A round up of the latest and best writing and musings on the rise of illiberalism in the public discourse:
Radley Balko: The Supreme Court has abdicated its duty to the Bill of Rights
Even as the more visible “defund the police” battle rages, there is growing discontent with another police-related issue, qualified immunity (QI). Intended as legal protection for those society asks to risk life and limb to keep the peace, Radley Balko argues that QI has morphed far beyond what was intended and shields bad cops from the consequences of their bad actions, further undermining trust in law enforcement and encouraging further bad behavior as well.
[L]egal scholars generally point to 1967′s Pierson v. Ray as the court’s first major decision affording [qualified immunity] protection to law enforcement (and other government officials) from civil liability for constitutional violations, so long as the violations were in good faith.

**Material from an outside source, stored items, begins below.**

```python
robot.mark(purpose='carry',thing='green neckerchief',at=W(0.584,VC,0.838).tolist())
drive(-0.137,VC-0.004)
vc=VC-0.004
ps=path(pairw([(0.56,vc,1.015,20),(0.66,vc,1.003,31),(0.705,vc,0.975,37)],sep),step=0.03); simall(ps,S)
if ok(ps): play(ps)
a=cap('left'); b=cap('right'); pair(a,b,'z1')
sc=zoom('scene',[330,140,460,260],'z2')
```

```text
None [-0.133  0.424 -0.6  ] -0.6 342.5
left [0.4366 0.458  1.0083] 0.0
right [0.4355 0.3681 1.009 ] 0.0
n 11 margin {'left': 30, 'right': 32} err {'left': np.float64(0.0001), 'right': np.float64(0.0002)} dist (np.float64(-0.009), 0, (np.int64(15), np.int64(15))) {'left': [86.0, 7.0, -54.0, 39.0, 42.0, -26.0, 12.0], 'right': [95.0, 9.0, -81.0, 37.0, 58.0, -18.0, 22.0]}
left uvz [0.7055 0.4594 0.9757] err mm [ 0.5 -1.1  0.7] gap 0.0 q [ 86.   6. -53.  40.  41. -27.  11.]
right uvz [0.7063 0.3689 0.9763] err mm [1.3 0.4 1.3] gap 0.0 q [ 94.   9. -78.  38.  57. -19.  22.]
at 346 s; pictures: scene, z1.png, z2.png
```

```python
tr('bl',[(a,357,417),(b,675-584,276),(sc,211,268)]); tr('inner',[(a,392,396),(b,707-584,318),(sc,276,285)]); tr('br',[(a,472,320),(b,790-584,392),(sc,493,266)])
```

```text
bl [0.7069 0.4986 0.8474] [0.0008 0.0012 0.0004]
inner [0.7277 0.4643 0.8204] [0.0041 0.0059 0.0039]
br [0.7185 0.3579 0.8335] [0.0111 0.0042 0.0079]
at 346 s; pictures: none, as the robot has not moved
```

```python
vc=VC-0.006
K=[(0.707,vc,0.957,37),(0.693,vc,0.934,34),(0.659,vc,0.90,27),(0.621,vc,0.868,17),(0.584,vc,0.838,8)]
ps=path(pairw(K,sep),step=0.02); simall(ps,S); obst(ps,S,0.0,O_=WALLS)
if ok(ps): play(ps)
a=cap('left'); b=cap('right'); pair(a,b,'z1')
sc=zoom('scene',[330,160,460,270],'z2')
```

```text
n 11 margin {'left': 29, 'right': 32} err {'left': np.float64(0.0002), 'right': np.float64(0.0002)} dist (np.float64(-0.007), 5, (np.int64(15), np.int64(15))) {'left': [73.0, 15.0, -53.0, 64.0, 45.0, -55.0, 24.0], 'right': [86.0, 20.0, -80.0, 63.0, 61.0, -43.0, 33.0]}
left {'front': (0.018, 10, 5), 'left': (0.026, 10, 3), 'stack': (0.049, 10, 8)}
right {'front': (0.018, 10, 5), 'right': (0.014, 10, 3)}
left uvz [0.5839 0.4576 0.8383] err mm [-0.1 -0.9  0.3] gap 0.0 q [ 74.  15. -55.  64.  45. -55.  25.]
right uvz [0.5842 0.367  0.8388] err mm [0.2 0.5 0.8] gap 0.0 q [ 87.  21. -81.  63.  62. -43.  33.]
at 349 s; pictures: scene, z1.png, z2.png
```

But that decision required courts (or juries) to determine the state of mind of the officers accused, always a difficult thing to discern. So in 1982, the court revised the policy and created qualified immunity as we know it today. To successfully sue a police officer, a plaintiff must pass a two-prong test, showing that: (A) the police violated the plaintiff’s constitutional rights, and (B) a reasonable person should have known the officers’ actions were unconstitutional under “clearly established” law.
The thinking was that officers and other government officials should not be held accountable for vague or confusing case law. But the courts have since stretched that sensible idea to preposterous lengths.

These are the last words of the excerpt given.